All plants have a life cycle. You cant take an 8 week plant to 12 weeks and have no amber trichs. Its nature.
What grow method, hydro/soil/coco?
Indoor or outdoor? If indoor, how many watts per square foot?
3.5 gallons of coco dtw. Four plants per light running gavitas at 600 watts. Five lights in a 12x13 room so 19.25 watts per square foot.
Yields of 40 ounces per light on my good yielders are not uncommon with a good veg(90 days).
When I ran her she was fully cloudy with a couple ambers here and there maybe 3% at 9wks. At 10 wks she was about 10-15% amber...
I run fully amended, water only soil as well...
I suppose how much N you have in the mix to begin with plays a large part in how long a plant stays green...just as much as how much soil they are in and if the roots ever begin to bind, etc...
Depending on the genetics, I can use the same mix for plants that flower anywhere from 8-14wks...
Senescence sets in automatically in any of those situations. I start checking trichs once I see the plants start to fade naturally...as their own chemical and hormonal composition dictates...
I've always found trich color to coincide with maturity...and the more they fade, the more they amber up. It's a directly proportional relationship.
I've never really tried to keep plants green - and if I don't start seeing the lowers start to fade between 6.5-8.5-12 weeks, strain depending, I'd personally consider my mix to be too hot in the first place...
But I'm no expert...so what do I know. I've only grown in slightly over 300 different amendment mix variations...
dank.Frank
What I'm talking about goes past your understanding.
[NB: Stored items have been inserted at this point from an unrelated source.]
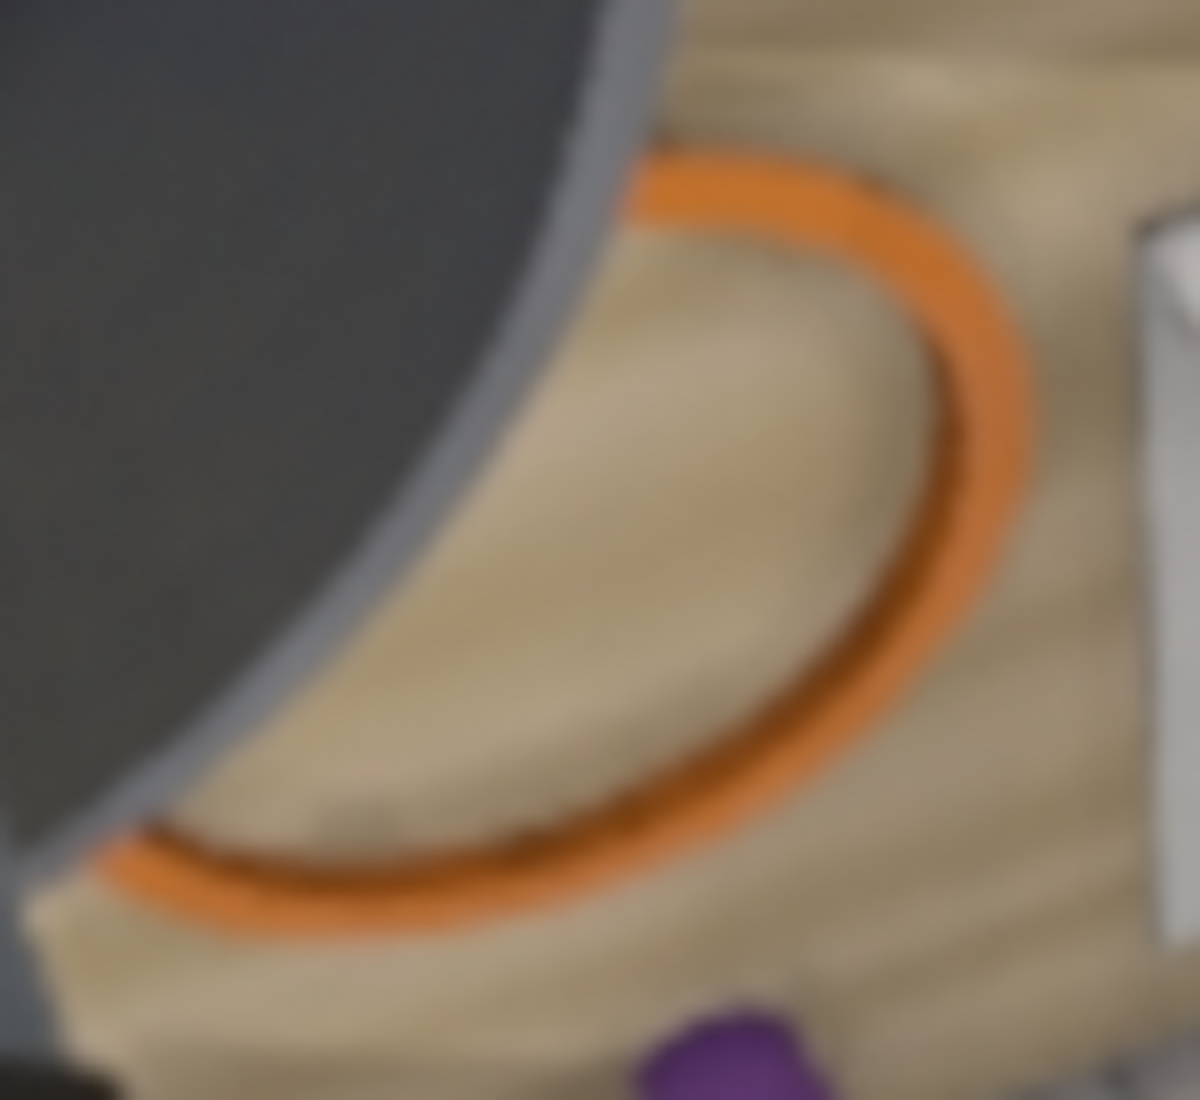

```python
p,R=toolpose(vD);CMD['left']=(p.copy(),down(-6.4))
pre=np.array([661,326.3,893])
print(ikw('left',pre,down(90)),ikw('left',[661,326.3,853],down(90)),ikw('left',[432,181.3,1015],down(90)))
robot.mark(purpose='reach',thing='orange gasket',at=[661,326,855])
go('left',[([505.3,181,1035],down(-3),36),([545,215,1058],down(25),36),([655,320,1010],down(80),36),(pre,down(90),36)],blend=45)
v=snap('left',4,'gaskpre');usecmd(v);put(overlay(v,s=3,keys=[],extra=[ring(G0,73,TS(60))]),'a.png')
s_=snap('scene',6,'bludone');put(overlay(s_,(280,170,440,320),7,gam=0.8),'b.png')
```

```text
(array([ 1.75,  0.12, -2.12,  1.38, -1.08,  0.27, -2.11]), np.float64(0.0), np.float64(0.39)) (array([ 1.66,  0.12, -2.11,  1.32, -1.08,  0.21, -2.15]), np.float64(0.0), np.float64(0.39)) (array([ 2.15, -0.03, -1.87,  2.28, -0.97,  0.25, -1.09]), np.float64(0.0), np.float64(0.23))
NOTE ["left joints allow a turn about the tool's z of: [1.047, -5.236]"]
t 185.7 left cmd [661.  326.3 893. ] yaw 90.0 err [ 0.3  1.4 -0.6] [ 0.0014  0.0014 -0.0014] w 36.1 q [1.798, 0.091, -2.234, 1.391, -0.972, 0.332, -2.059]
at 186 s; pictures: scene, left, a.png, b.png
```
This is true, all plants do have a life cycle...
However what is a common misconception is that this life cycle can't be pushed harder...
When you provide the plant with luxury levels of certain elements , strains that normally took 9 weeks are now taking 11 , and the only difference is larger flowers with more resin.
I know it is a hard concept to understand, but it is true.
Some of these elements are Cobalt , Sulfur , Calcium , Sulfur , Zinc , Chloride
You can do the research and see that elevated levels of Cobalt ion delayed senescence in certain field crops
The last few weeks of a cannabis plants life are the most ESSENTIAL for terpenoid and cannabinoid production. Can you explain to me scientifically, how starving the plants of the elements that are essential for the creation of these compounds is going to produce higher quality medicine?
I just inhaled a fat bong load of some really smooth, thick flavorful GG4. It tasted great and felt great too. The people growing this plant outdoors this year for the first time are in for a nice surprise. Quality, strength, flavor and YIEID.